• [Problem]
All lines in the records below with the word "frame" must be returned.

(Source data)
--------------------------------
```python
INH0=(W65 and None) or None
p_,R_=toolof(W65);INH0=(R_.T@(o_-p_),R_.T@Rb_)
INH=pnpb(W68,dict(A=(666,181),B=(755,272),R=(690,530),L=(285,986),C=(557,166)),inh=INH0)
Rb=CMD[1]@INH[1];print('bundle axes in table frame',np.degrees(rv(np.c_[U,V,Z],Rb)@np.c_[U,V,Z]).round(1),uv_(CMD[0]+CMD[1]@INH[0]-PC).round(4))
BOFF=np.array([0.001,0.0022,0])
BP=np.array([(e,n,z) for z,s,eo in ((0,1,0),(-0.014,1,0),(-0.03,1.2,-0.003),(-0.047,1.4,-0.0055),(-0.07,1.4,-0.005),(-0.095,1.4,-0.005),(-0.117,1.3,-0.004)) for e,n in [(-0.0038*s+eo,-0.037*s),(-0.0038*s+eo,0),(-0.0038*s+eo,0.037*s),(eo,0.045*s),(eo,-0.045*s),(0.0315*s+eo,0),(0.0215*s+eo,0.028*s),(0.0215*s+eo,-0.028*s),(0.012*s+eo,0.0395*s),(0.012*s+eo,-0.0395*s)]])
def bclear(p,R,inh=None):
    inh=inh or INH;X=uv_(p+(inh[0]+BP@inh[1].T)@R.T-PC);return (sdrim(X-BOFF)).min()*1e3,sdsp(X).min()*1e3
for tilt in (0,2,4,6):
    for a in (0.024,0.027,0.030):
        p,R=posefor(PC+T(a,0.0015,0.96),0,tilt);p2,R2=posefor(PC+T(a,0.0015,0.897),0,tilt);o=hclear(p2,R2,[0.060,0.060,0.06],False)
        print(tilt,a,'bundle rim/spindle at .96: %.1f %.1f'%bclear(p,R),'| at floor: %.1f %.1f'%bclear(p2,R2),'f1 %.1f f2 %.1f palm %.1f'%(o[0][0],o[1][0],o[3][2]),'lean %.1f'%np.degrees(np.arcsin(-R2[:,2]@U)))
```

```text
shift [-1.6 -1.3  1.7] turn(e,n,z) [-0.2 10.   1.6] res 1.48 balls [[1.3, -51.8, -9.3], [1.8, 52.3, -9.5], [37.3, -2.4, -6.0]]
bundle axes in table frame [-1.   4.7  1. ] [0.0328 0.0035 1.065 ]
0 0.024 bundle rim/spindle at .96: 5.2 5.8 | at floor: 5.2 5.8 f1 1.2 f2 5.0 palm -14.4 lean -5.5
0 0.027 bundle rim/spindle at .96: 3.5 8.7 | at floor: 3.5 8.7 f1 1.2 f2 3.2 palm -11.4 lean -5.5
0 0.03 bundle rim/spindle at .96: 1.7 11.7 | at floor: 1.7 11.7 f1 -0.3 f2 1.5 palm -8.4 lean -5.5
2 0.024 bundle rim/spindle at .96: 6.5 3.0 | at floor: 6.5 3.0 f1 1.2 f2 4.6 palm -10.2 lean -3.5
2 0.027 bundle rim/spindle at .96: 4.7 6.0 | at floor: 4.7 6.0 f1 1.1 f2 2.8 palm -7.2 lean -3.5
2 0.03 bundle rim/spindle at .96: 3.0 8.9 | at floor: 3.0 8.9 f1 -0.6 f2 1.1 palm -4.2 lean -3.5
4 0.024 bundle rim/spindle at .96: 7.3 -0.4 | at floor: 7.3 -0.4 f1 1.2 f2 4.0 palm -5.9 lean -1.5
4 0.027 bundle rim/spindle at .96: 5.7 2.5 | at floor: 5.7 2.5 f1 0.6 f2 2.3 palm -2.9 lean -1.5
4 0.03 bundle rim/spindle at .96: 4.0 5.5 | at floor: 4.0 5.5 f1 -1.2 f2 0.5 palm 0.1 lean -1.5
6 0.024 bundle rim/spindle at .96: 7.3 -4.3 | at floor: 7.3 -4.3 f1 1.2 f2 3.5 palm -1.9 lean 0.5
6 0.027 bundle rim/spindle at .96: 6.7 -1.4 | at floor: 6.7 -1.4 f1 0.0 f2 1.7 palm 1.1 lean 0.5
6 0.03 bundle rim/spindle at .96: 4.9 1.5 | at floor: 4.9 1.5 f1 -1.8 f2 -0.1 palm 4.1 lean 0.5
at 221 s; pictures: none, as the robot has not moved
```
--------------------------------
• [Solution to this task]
Rb=CMD[1]@INH[1];print('bundle axes in table frame',np.degrees(rv(np.c_[U,V,Z],Rb)@np.c_[U,V,Z]).round(1),uv_(CMD[0]+CMD[1]@INH[0]-PC).round(4))
bundle axes in table frame [-1.   4.7  1. ] [0.0328 0.0035 1.065 ]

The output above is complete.